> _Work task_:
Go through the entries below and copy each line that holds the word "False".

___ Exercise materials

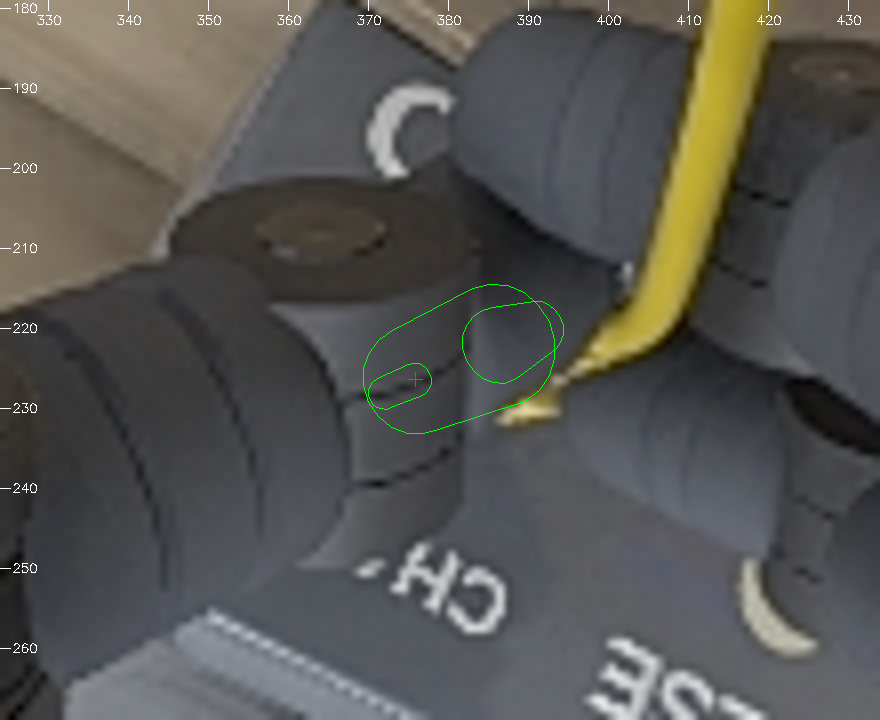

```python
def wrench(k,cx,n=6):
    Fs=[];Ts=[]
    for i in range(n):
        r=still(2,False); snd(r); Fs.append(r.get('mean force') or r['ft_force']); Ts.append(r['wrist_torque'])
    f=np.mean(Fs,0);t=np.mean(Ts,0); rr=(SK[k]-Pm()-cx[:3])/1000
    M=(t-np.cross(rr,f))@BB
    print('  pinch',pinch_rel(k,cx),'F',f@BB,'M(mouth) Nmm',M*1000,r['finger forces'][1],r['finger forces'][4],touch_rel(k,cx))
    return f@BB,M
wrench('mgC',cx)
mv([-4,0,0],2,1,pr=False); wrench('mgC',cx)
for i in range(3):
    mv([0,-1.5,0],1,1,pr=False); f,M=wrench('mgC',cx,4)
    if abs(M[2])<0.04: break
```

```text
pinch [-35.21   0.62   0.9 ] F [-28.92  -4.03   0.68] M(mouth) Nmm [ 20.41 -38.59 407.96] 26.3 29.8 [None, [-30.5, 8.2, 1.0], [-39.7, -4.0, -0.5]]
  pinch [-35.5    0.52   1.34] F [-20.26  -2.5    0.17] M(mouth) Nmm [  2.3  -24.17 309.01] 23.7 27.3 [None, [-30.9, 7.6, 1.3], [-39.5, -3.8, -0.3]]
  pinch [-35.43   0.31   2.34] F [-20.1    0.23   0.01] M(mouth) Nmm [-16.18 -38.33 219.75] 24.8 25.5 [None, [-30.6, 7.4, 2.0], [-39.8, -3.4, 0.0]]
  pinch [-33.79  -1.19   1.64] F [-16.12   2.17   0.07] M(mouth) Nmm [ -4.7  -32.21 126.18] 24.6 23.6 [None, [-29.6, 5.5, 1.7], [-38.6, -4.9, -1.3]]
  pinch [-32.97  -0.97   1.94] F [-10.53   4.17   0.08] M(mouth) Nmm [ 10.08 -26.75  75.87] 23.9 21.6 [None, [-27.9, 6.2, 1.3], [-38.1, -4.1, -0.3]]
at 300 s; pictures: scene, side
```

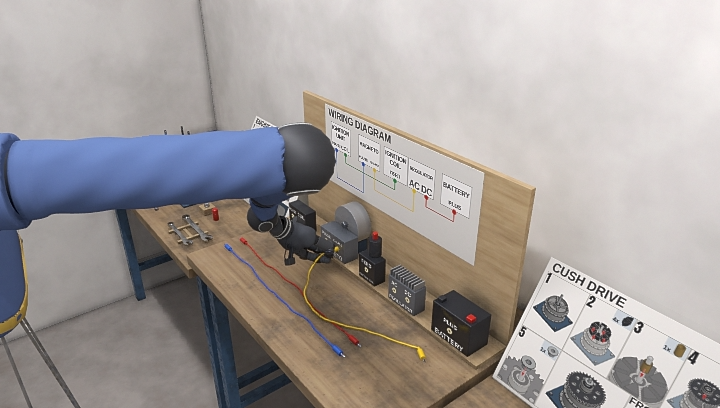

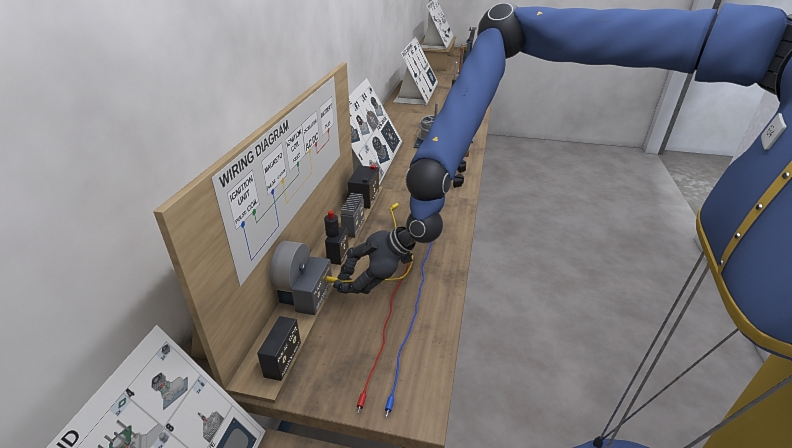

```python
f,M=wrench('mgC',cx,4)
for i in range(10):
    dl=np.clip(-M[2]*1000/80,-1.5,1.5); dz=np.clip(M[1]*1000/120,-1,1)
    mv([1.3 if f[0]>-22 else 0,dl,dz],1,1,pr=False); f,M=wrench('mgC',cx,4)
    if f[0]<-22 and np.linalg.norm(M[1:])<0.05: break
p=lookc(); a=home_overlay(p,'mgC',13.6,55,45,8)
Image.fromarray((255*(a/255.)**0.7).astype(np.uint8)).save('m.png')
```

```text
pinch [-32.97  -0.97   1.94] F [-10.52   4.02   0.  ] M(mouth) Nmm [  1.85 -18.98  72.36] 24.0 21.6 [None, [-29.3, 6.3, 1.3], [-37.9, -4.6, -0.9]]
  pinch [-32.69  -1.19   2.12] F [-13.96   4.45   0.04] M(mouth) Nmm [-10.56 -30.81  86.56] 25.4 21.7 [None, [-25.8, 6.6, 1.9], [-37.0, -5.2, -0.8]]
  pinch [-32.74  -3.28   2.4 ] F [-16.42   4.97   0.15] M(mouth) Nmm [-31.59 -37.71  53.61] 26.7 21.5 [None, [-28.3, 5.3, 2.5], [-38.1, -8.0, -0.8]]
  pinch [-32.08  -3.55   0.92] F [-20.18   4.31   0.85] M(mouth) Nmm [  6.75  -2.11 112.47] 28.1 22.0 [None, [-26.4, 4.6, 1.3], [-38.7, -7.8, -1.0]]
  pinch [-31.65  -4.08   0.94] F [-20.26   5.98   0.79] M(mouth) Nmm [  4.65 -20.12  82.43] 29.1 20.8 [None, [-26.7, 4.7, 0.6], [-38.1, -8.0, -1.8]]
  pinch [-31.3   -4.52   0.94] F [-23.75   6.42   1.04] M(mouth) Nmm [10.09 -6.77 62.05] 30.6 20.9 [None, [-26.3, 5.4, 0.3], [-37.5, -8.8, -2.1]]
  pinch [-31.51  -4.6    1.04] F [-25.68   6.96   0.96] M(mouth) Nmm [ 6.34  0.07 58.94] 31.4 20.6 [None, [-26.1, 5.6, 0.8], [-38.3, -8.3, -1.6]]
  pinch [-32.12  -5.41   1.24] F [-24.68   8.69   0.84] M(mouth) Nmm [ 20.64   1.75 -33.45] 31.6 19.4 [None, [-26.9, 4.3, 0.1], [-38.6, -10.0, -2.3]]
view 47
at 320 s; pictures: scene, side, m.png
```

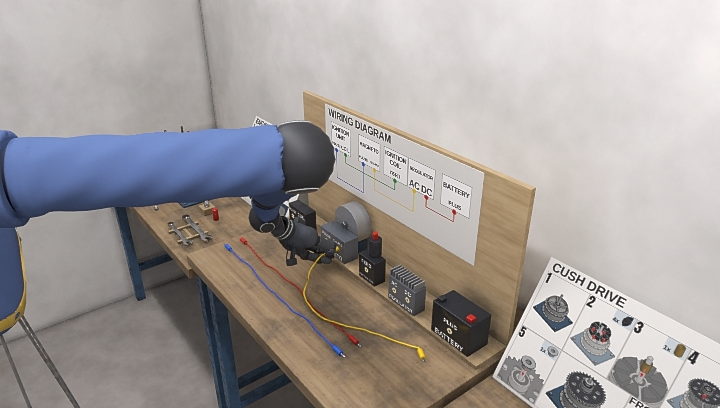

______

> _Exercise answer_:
        r=still(2,False); snd(r); Fs.append(r.get('mean force') or r['ft_force']); Ts.append(r['wrist_torque'])
mv([-4,0,0],2,1,pr=False); wrench('mgC',cx)
    mv([0,-1.5,0],1,1,pr=False); f,M=wrench('mgC',cx,4)
    mv([1.3 if f[0]>-22 else 0,dl,dz],1,1,pr=False); f,M=wrench('mgC',cx,4)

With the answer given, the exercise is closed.